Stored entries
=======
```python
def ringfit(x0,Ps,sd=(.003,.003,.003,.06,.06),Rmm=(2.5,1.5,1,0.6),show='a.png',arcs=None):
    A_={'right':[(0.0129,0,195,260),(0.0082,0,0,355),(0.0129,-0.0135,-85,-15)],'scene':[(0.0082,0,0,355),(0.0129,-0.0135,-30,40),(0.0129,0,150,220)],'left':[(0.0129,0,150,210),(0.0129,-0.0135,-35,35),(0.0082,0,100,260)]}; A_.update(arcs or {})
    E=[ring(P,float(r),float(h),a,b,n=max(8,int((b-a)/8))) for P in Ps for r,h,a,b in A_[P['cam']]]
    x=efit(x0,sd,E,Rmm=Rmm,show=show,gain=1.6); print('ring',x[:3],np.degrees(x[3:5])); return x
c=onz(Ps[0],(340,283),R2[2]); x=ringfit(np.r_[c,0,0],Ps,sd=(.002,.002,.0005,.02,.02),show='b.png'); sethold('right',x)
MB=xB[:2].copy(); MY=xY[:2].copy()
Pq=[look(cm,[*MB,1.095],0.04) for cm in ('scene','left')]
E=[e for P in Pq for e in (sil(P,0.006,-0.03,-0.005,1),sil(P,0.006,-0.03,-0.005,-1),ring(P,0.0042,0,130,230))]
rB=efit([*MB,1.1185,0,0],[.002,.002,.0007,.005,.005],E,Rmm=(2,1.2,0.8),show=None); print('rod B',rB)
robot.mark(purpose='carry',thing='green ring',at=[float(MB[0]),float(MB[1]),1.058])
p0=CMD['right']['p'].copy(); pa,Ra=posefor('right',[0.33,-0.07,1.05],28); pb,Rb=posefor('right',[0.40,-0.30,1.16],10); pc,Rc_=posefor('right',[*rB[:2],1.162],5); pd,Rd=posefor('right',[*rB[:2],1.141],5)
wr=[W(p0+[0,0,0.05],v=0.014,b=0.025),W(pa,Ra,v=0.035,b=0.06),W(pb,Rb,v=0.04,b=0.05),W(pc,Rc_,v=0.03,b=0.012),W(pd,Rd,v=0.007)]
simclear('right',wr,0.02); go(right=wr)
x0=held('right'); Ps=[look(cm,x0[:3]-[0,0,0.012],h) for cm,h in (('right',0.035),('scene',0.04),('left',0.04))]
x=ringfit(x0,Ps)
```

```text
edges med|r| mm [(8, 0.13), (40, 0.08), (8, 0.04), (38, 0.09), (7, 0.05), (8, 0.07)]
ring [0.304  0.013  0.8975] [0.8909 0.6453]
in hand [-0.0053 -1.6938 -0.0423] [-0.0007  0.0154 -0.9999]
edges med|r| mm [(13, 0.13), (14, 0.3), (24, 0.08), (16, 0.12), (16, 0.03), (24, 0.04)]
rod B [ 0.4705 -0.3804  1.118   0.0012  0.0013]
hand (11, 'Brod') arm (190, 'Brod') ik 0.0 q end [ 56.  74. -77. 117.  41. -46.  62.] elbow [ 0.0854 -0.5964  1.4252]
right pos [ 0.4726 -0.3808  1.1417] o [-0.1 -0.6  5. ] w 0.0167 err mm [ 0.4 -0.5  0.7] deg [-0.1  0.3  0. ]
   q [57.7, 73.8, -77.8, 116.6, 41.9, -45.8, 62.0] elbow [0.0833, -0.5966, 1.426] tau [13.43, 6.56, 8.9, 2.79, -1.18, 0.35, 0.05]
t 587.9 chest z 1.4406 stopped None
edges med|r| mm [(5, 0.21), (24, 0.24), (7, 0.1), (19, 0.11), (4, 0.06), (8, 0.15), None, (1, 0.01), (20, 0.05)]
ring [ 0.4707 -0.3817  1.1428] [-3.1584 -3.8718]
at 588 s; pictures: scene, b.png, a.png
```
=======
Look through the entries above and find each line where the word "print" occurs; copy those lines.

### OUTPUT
    x=efit(x0,sd,E,Rmm=Rmm,show=show,gain=1.6); print('ring',x[:3],np.degrees(x[3:5])); return x
rB=efit([*MB,1.1185,0,0],[.002,.002,.0007,.005,.005],E,Rmm=(2,1.2,0.8),show=None); print('rod B',rB)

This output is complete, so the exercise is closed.